Some strains of T. vaginalis have diminished susceptibility to metronidazole. Thankfully, most of these will respond to higher doses of metronidazole. If treatment fails with either regimen, the patient should be re-treated with metronidazole 500 mg twice a day for 7 days. If treatment fails again, the patient should be treated with a single, 2 g dose of metronidazole once a day for 3–5 days.55
What if the patient is pregnant?
Like BV, vaginal trichomoniasis has been associated with enhanced HIV transmission and increased adverse pregnancy outcomes, such as premature rupture of the membranes, preterm delivery, and low birth weight.56 Unfortunately a study examining the consequences of treatment of pregnant women with metronidazole resulted in increased morbidity.57
Herpes
What causes herpes?
The herpes simplex virus (HSV) belongs to the Herpetoviridae family, the properties of which are described in Box 13.4. It gains access to sensory neurones through abraded skin, causes latency and persists for the life of the host. There are two types of HSV, type 1 and 2. Both types can cause oral and/or genital herpes, although type 1 favours oral sites and type 2 genital infections.
How common is it?
The prevalence and epidemiology of the two types of HSV are quite different. HSV1, traditionally associated with oral infection, is prevalent in about 20% of children <5 years of age and the prevalence rises in a linear fashion thereafter.58 Eventually about 80% of people acquire HSV1.59 Interestingly only a third report ever having a ‘cold sore’.60 HSV1 genital herpes may be increasing in incidence, especially in younger people.
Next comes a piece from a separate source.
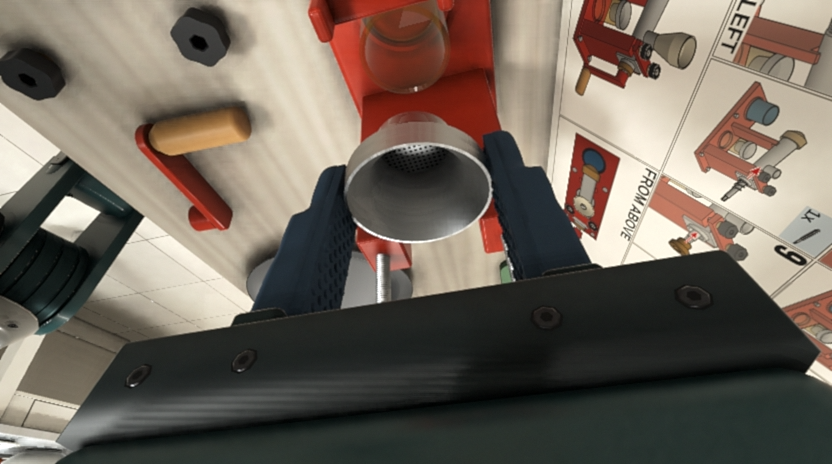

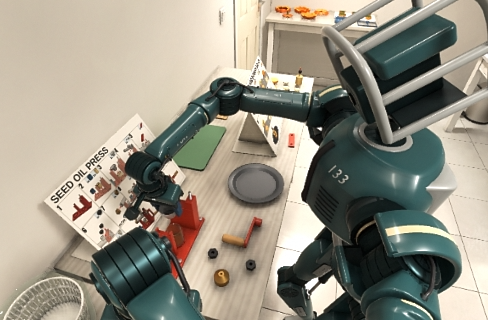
In a Melbourne study, the proportion of first-episode genital herpes due to HSV1 increased from 15.8 to 34.9% of cases between 1980 and 2003.61 The rising incidence of HSV1 genital herpes could be the result of decreasing HSV1 seroprevalence and consequently a larger susceptible population and/or an increase in the popularity of oral sex.62
In contrast HSV2 is extremely rare in young people, with most disease being acquired between the ages of 15 and 40, as would be expected of an STD. Approximately 20–25% of sexually active people contract HSV2 during this time.63 Prior infection with HSV1 modifies the clinical manifestations of first infection by HSV2.64
What is the natural history of herpes?
One of the key features of herpes infection that has become more evident in recent years is the fact that the majority of herpes remains undiagnosed, probably because most outbreaks are not recognised and are only mildly symptomatic.65 Less than 25% of HSV2 seropositive people report a clinical diagnosis of genital herpes.60 However, 50–60% of ‘asymptomatic’ HSV2 seropositive people can identify clinical outbreaks if taught how to do so.66 Reasons for failure to diagnose genital herpes infection are given in Box 13.5.